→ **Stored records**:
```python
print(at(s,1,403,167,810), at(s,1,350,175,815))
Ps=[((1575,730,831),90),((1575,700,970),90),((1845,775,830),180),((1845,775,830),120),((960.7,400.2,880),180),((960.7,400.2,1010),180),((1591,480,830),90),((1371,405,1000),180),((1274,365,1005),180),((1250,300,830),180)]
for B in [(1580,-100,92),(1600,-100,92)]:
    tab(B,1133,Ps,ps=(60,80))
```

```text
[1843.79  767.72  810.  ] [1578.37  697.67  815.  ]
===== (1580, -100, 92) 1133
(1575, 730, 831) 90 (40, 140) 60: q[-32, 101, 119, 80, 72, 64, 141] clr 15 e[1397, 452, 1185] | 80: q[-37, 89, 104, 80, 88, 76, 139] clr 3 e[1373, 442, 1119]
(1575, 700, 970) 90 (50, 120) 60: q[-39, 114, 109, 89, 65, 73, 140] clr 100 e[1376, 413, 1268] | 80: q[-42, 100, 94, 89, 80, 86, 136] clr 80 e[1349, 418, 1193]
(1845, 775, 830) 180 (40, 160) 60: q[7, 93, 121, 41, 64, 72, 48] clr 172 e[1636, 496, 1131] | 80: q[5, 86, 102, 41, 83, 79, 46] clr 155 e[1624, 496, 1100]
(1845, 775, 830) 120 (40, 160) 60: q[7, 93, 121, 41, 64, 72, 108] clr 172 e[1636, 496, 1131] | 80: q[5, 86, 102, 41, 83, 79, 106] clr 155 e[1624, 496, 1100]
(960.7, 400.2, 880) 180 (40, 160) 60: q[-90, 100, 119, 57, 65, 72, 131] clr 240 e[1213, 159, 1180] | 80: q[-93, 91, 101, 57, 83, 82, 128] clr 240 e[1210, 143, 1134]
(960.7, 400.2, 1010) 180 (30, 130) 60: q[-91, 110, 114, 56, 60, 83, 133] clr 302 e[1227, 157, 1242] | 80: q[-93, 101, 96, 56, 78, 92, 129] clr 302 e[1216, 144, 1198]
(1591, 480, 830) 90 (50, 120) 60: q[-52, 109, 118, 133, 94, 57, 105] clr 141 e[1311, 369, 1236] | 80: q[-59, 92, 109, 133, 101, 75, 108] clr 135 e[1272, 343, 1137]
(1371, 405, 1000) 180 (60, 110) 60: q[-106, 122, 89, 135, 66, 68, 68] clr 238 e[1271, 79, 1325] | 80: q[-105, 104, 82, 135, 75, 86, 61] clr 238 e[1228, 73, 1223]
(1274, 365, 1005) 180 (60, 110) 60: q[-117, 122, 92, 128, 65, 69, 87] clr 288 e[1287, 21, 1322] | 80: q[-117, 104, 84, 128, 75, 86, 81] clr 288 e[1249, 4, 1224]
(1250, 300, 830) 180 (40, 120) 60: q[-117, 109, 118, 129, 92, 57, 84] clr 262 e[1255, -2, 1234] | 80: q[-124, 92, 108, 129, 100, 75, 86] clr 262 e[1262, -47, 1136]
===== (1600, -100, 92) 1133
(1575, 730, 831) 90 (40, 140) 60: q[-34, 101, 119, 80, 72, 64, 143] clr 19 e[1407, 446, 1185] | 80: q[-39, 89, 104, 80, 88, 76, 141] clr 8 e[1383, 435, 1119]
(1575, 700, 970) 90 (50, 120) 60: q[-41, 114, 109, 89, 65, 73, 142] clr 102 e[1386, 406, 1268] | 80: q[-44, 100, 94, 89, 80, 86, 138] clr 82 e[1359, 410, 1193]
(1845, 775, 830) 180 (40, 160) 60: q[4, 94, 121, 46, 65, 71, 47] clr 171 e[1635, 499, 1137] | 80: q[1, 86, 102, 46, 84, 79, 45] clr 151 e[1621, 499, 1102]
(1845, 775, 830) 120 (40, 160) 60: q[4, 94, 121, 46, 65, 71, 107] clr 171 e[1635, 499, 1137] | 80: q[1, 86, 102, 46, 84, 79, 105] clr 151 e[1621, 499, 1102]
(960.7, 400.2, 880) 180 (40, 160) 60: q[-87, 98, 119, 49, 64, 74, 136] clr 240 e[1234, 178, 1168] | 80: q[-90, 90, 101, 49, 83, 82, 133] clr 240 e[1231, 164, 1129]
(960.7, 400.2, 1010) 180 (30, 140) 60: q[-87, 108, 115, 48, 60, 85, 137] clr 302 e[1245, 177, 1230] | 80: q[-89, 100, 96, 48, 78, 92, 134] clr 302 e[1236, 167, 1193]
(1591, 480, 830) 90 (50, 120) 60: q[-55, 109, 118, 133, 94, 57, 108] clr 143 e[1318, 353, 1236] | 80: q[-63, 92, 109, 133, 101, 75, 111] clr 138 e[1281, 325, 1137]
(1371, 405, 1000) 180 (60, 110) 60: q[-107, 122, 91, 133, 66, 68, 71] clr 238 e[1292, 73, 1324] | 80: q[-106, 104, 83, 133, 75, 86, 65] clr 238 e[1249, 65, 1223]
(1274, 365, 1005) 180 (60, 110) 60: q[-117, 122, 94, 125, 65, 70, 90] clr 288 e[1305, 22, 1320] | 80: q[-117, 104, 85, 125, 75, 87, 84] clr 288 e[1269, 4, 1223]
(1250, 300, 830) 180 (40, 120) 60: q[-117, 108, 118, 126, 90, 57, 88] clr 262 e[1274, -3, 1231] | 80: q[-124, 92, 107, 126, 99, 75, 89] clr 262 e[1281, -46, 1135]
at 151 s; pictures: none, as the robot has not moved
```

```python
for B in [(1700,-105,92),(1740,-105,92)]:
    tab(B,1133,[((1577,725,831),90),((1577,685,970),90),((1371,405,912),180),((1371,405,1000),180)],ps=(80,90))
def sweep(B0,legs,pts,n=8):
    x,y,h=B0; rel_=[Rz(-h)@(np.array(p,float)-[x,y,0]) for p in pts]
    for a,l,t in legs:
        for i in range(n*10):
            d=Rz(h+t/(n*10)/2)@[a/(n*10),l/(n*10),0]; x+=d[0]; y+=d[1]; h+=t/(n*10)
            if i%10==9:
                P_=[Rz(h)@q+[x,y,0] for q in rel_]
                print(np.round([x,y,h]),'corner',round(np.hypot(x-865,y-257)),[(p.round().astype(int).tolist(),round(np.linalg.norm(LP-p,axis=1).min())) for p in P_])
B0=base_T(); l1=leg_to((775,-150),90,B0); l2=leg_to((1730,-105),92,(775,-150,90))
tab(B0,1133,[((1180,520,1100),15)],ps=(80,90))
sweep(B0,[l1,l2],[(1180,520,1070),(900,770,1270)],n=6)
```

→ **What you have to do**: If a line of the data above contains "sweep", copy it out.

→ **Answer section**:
def sweep(B0,legs,pts,n=8):
sweep(B0,[l1,l2],[(1180,520,1070),(900,770,1270)],n=6)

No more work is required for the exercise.